Refrigerator appliance 100 may further include a spacer 260. Spacer 260 may be provided within mullion 132. In detail, spacer 260 may be provided within receiving space 126 at least partially defined by casing 120. Spacer 260 may be located adjacent to connector 240, e.g., along the transverse direction T. For instance, spacer 260 may be provided behind connector 240 (e.g., along the transverse direction T) away from inner face 1291 of contact surface 129. Accordingly, spacer 260 may bias connector 240 toward inner face 1291 of contact surface 129. Advantageously, thermally conductive connector 240 may maintain contact with inner face 1291 of contact surface 129, ensuring proper heat transfer from hot fluid portion 198 to contact surface 129, eliminating condensation and moisture formation thereon.

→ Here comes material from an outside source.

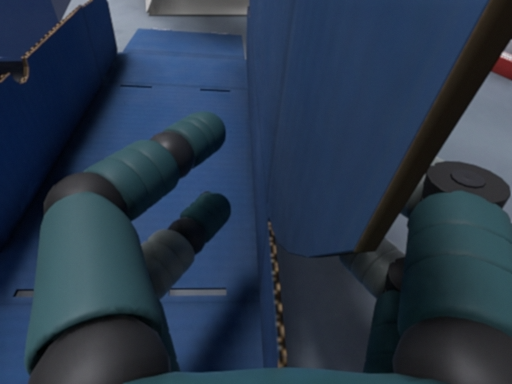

Spacer 260 may be a single spacer 260, or may include several spacers 260 spaced apart from each other along the lateral direction L. Moreover, spacer 260 may be formed from a foam material. In detail, spacer 260 may include one or more resilient materials capable of maintaining pressure against connector 240, e.g., along the transverse direction T. In some embodiments, spacer 260 contains one or more insulating materials. Thus, the heat from hot fluid portion 198 may be directed more efficiently toward connector 240, and subsequently to inner face 1291 of contact surface 129.
According to the described embodiments, a sealed refrigerant system within a refrigerator appliance may include a hot gas portion containing relatively heated gas from a compressor. The hot gas portion may be located at or near a contact surface of a casing of the refrigerator appliance, such as where a door of the refrigerator appliance contacts and seals one or more chilled chambers thereof. The hot gas portion may include two or more tube sections through which the heated gas flows, forming a loop thereof. The refrigerator appliance may include a connector that connects each of the two or more tube sections together, forming a planar contact area having a larger surface area than the individual tube sections alone. The connector may be made from a thermally conductive material. Accordingly, heat from the heated gas flowing through the two or more tube sections may be transferred to the connector. From the connector, the heat may be transferred to the contact surface of the casing of the refrigerator appliance. The heat may prevent a build up of condensation or other moisture, thus increasing the seal of the door and the casing and increasing the retention of cool air within the one or more chilled chambers.
This written description uses examples to disclose the invention, including the best mode, and also to enable any person skilled in the art to practice the invention, including making and using any devices or systems and performing any incorporated methods. The patentable scope of the invention is defined by the claims, and may include other examples that occur to those skilled in the art. Such other examples are intended to be within the scope of the claims if they include structural elements that do not differ from the literal language of the claims, or if they include equivalent structural elements with insubstantial differences from the literal languages of the claims.